Он сделал так, как ему было сказано, и вскоре ее вопли перешли в стоны и всхлипывания.
* * *
Леонард Хиллер был полон праведного негодования, как происходило с ним всегда, когда объект отказывался от интервью, – особенно такой объект, который притязал на звание журналиста.
– Что вы имеете в виду, когда говорите – Траск сказал “нет”? Да за кого он себя выдает?
– “Нет” – это именно то слово, которое он произнес, – ответила Дэна, сверяясь со своей записной книжкой. – Он сказал, что наш еженедельник лучше пусть... обосрется, но интервью он не даст. То есть, он сам этого не говорил, это сказал его представитель.
– А вы что ему ответили?
Дэна покраснела.
– Я сказала ему, что – могу поклясться – именно поэтому он и сваливает: его выгнали за то, что он говорит женщинам непристойности.
– Где Траск сейчас?
– В Нассау. Через день-два он уедет. Собирается плыть на острова.

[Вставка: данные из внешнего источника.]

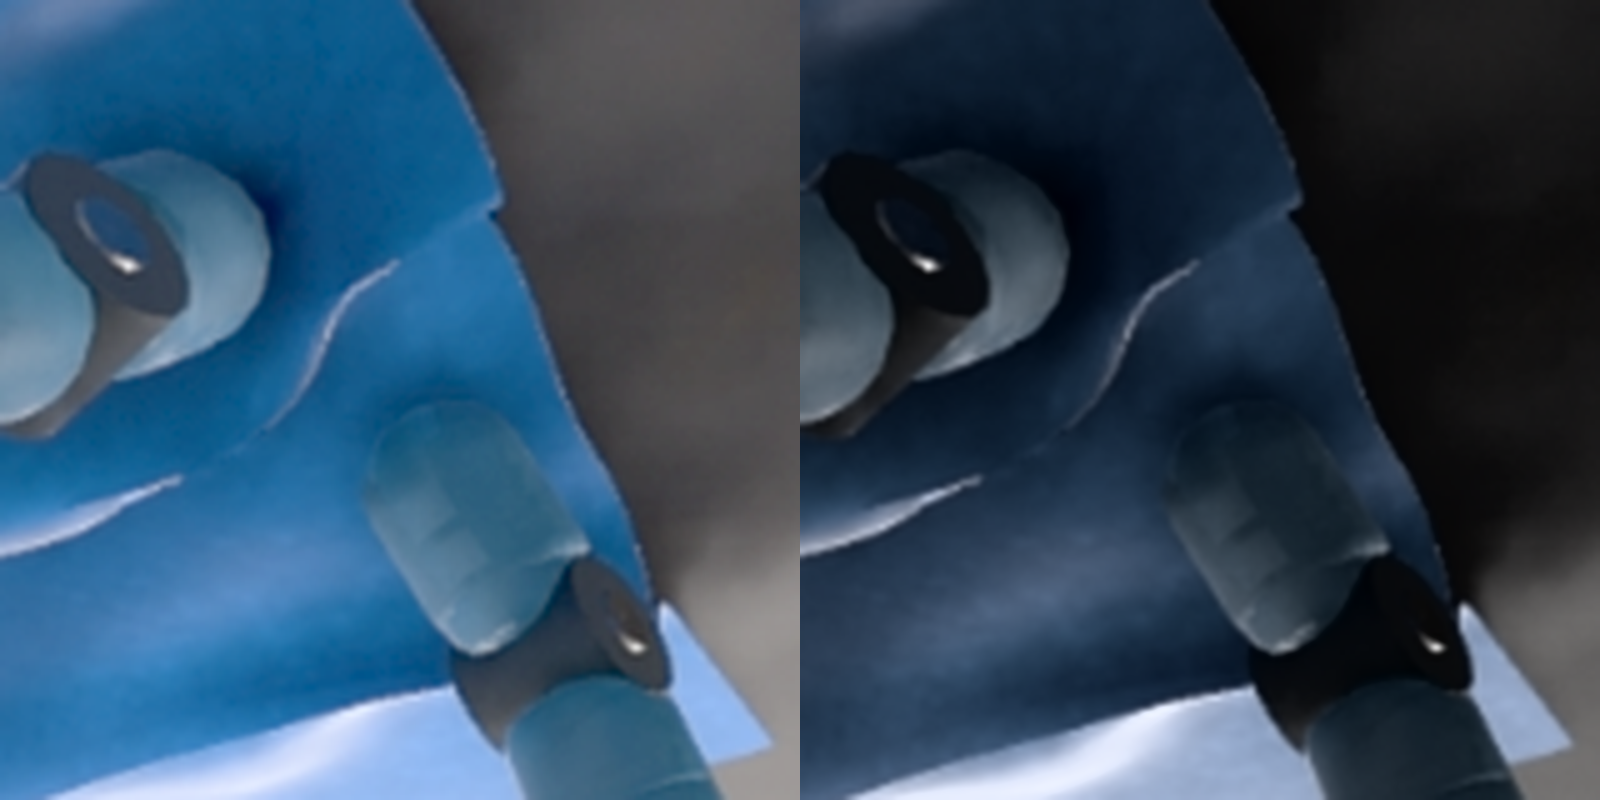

– Сообщите в Майами, чтобы послали туда корреспондента. Я хочу, чтобы он побывал на борту этого судна. Меня не волнует, если ему придется самому нанять корабль и гнаться за Траском. Мне нужно его проинтервьюировать, и я не собираюсь бросать это дело только потому, что он такой застенчивый. Он же отец современных “Новостей”! Он уедет, и для миллионных компаний наступят тяжелые времена. Человек, которому в Америке верят больше, чем кому-либо другому, сам теперь не доверяет телевидению. Двести тридцать миллионов верят каждому его слову, а он внезапно делает вывод, что ему и говорить-то не о чем. Вот это сенсация!
– Сенсация состоит в том, что он не продается. В наши дни это означает, что он стал чуть ли не мессией.
– Если потребуется, корреспондент в Майами может нанять самолет.
Дэна кивнула.
– Опять звонил тот человек из Береговой Охраны.
– Какой человек?”
– Насчет Мейнарда.
– О, Господи...
– Он говорит, что беседовал с летчиком, который перевозил Мейнарда с сыном на какой-то остров. На следующий день они исчезли.
– Я же вам говорю, что он надел парик и сделался аборигеном.
– Проблема в том, что он взял с собой сына.
– И что?
– Его мать звонила в Правление.
– Откуда вы знаете?
– Мне оттуда звонили. Они интересовались, что я знаю об этом деле.
– Если компания решит организовать экспедицию для его поиска с помощью судов и самолетов, то это их дело.
– Они, честно говоря, этого не хотят делать. Бывшая жена Блэра занимается рекламным бизнесом. У нее куча клиентов, которые дают свои объявления в “Тудей”. И во все другие наши бумажки: “ТВ-неделя”, “Здоровье и счастье”, – любые, какие ни назовите.
– Она нам угрожает?!
– Не то чтобы угрожает, но она... скажем, стремится найти своего ребенка. Она уже пыталась и ФБР вовлечь в это дело.
– На каких основаниях?
– Похищение людей.
– Бог ты мой...
– Она собирается ехать его разыскивать, и требует нашей помощи. Я бы не сказала, что я ее за это обвиняю.
– Я ее тоже не обвиняю. Но что я должен делать, по ее мнению?
– Вы говорили о чартерном самолете...
– Да, но... Ладно, – Хиллер вздохнул. – Звоните ей.
Каждый день на заре пинасы покидали бухту, и каждый вечер на заходе солнца они возвращались – пустыми. В отчаянии люди дважды нападали на местные рыболовные суда, топили их и убивали рыбаков, но победы эти были такими никчемными, добыча такой жалкой – несколько бушелей раковин, одна-две дюжины колючих омаров, – что они перестали досаждать местным судам и плавали в другие районы.
Мужчины скучали, становились беспокойными, тосковали по пище более изысканной, чем сушеная рыба и пюре из маниоки. Полдюжины коров еще не отелились, так что говядины было в обрез, а на нескольких оставшихся свиней – тощих и жестких даже в лучшие времена – напала какая-то болезнь, из-за которой глаза у них опухали и не могли открываться, кожа сморщивалась, и они шатались на ногах. В голове у Hay все еще были свежи воспоминания об эпидемии обезвоживающего поноса, так что всю подозрительную пищу он объявлял несъедобной.